- Born: James Love Barksdale January 24, 1943 (age 83) Jackson, Mississippi, U.S.
- Education: University of Mississippi
- Known for: CEO of Netscape COO of FedEx Board Member of Time Warner
- Spouses: Sarah Weems "Sally" McDonnell ​ ​(m. 1965; died 2003)​; Donna Kennedy Sones ​ ​(m. 2005)​;
- Children: 6

= James L. Barksdale =

American executive

James Love Barksdale (born January 24, 1943) is an American executive who served as the president and CEO of Netscape from January 1995 until the company merged with AOL in March 1999.

==Early life==
James Barksdale was born in Jackson, Mississippi. He received a B.A. in business administration from the University of Mississippi in 1965. While there, Barksdale became a member of the Eta chapter of the Sigma Chi fraternity.

==Career==
As CEO of Netscape, Barksdale was called before Congress several times during hearings about Microsoft and its alleged abuse of its operating system monopoly to dominate the web browser market (see also: Browser wars). At one point he addressed the entire room: "How many of you use Intel-based PCs in this audience, not Macintoshes?" Most people in the room raised their hands. "Of that group who use PCs, how many of you use a PC without Microsoft's operating system?" All of the hands went down. He said to the Senate panel, "Gentlemen, that is a monopoly."

Before Netscape, Barksdale had worked as CEO of McCaw Cellular/AT&T Wireless and, before that, as Vice President and COO of FedEx. After departing Netscape, he founded The Barksdale Group, an investment and advisory group created for the purpose of helping Internet service companies. He served on the boards of AOL and its successors (AOL Time Warner and then TimeWarner), as well as Sun Microsystems, myCFO, FedEx (until 2018) and Mississippi Today. President George W. Bush appointed him to the President's Foreign Intelligence Advisory Board in 2002.
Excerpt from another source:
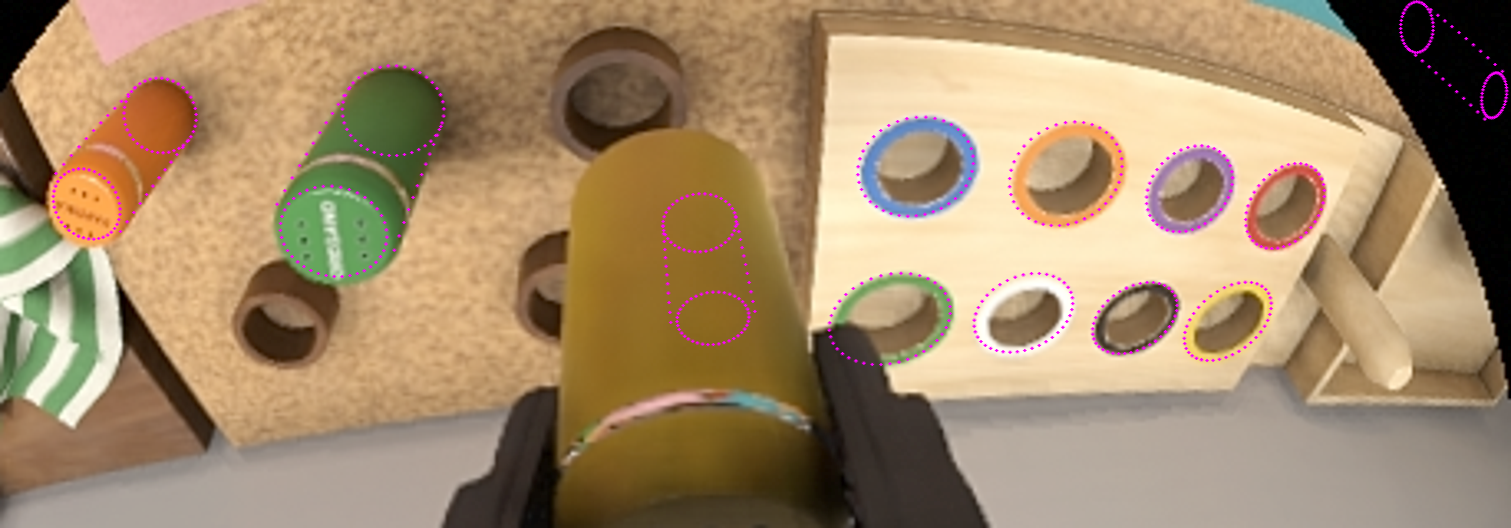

Between March and July 2009, construction crews working for Barksdale's Spread Networks completed a nearly straight fiber-optic link between Chicago and New York City. By shaving 3 milliseconds off the previously fastest connection between these two trading centers, Barksdale, according to some industry insiders, can charge 8 to 10 times the going rate because any algorithmic trading algorithm not operating on his network is at a significant speed disadvantage. The line was built almost entirely with his personal funds and in secret lest a competitor attempt to build another line before he was able to finish it.

==Personal life and philanthropy==
He and his late wife, Sally, gave a US$5.4 million endowment to the University of Mississippi to help form the McDonnell-Barksdale Honors College. In January 2000, they gave US$100 million to the State of Mississippi to create The Barksdale Reading Institute, a joint venture with the Mississippi Department of Education and the state's public universities.

His wife, Sally Barksdale, died of cancer in 2003. He has three children and five grandchildren. To honor his deceased wife, Barksdale asked that the Honors College be renamed the Sally McDonnell Barksdale Honors College.

In 2005, he married Donna Kennedy Sones of Jackson, Mississippi; between them they have six children and five grandchildren. Barksdale's latest gift, given in conjunction with his wife Donna, created the Mississippi Principal Corps at the University of Mississippi that aims to change the way the state's school principals are trained.

His brother, Rhesa Barksdale, is a federal judge on the U.S. Court of Appeals for the Fifth Circuit.